The final chapter, from 1970, is about the term “speculative fiction,” how SF is often judged by its worst examples, and how the Hugos are not reliable judges of the best SF (because e.g. that Vonnegut’s THE SIRENS OF TITAN didn’t win).

And then he discusses the “New Wave” of science fiction’s late 1960s, which he characterizes thusly: emphasis on problems of the present; emphasis on manner of telling; claims that this is the direction SF must go. And a few worthy stories among it all.

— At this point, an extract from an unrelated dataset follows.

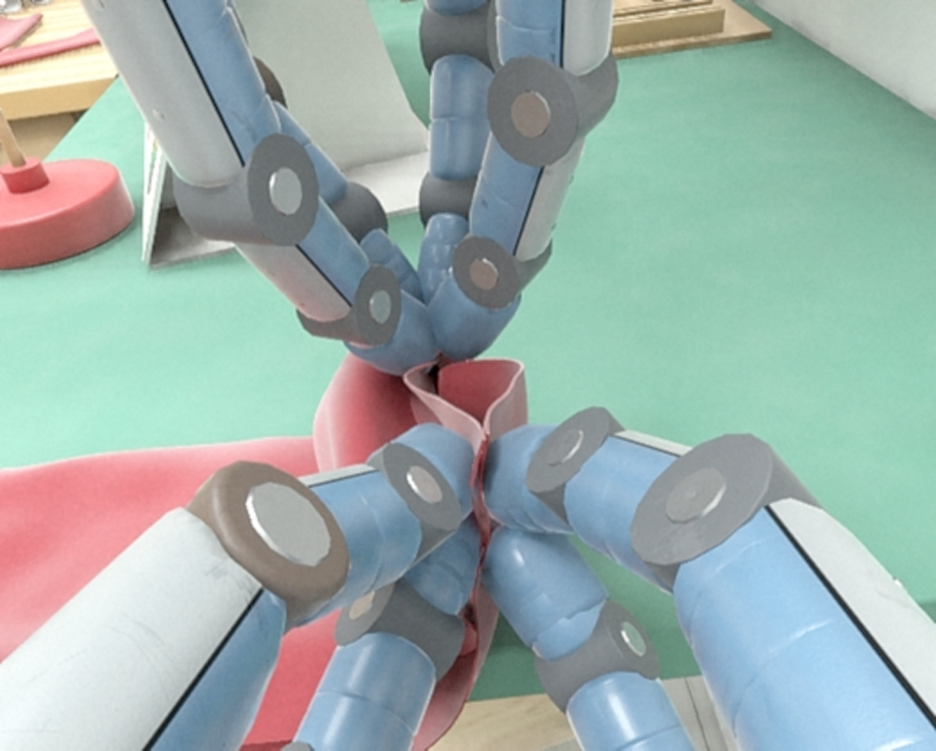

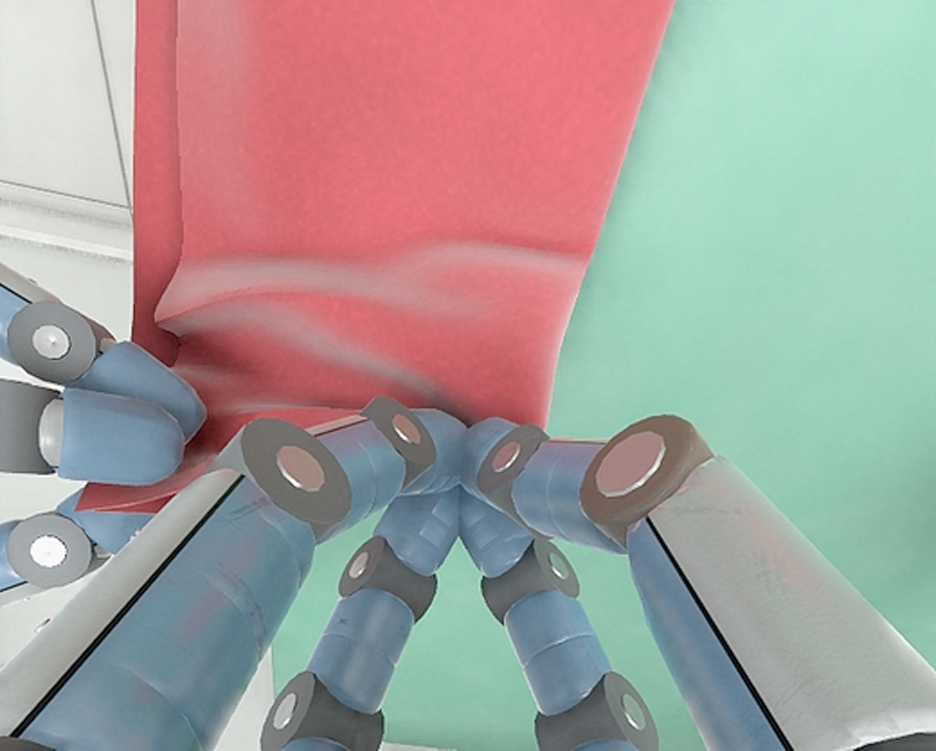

He discusses the various advocates and examples of New Wave writers, with special attention to Judith Merril, who wrote a few stories and novels but was best known by the mid-60s as the editor of a series of “Best of the Year” anthologies, beginning in 1956 and ending in 1968. Blish/Atheling’s take is that Merril began (like Moskowitz) as a reader exclusively of SF, with no knowledge of general literature, or of science. As she went on, she discovered literature – and so her anthologies became more and more idiosyncratic, including pieces by mainstream authors, ordinary satire, comic strips and cartoons. She embraced the term “speculative fiction” (over “science fiction”) and later the “New Wave” because they exonerated her from any implication of an obligation to understand science. Also: how she submitted, in the early years with Simon & Schuster, many more stories than could be used, and how the publisher at S&S made the final selections.

Finally, Blish discusses the prominent New Wave authors. Ballard, whose stories seemed to be forming a mosaic on some topic that even he may not be aware of. Aldiss, Brunner, Moorcock, Ellison. Zelazny and Delany and their “mytholotry” – Blish finding Delany nearly unreadable, more sympathetic to Zelazny. And he concludes by discussing Aldiss’s BAREFOOT IN THE HEAD at length, with its allegiance to James Joyce [an interest of Blish’s]. Among its themes: “the biological hypothesis that modern man is stuck with equipment (particularly mental equipment) which served well enough in the Neolithic Age but is of increasingly less use as man’s world multiplies in complexity.” (Which is a very contemporary observation.)

And Blish ends by noting that the New Wave is pulling itself apart, with all these writers going off in their own directions. (As they did.)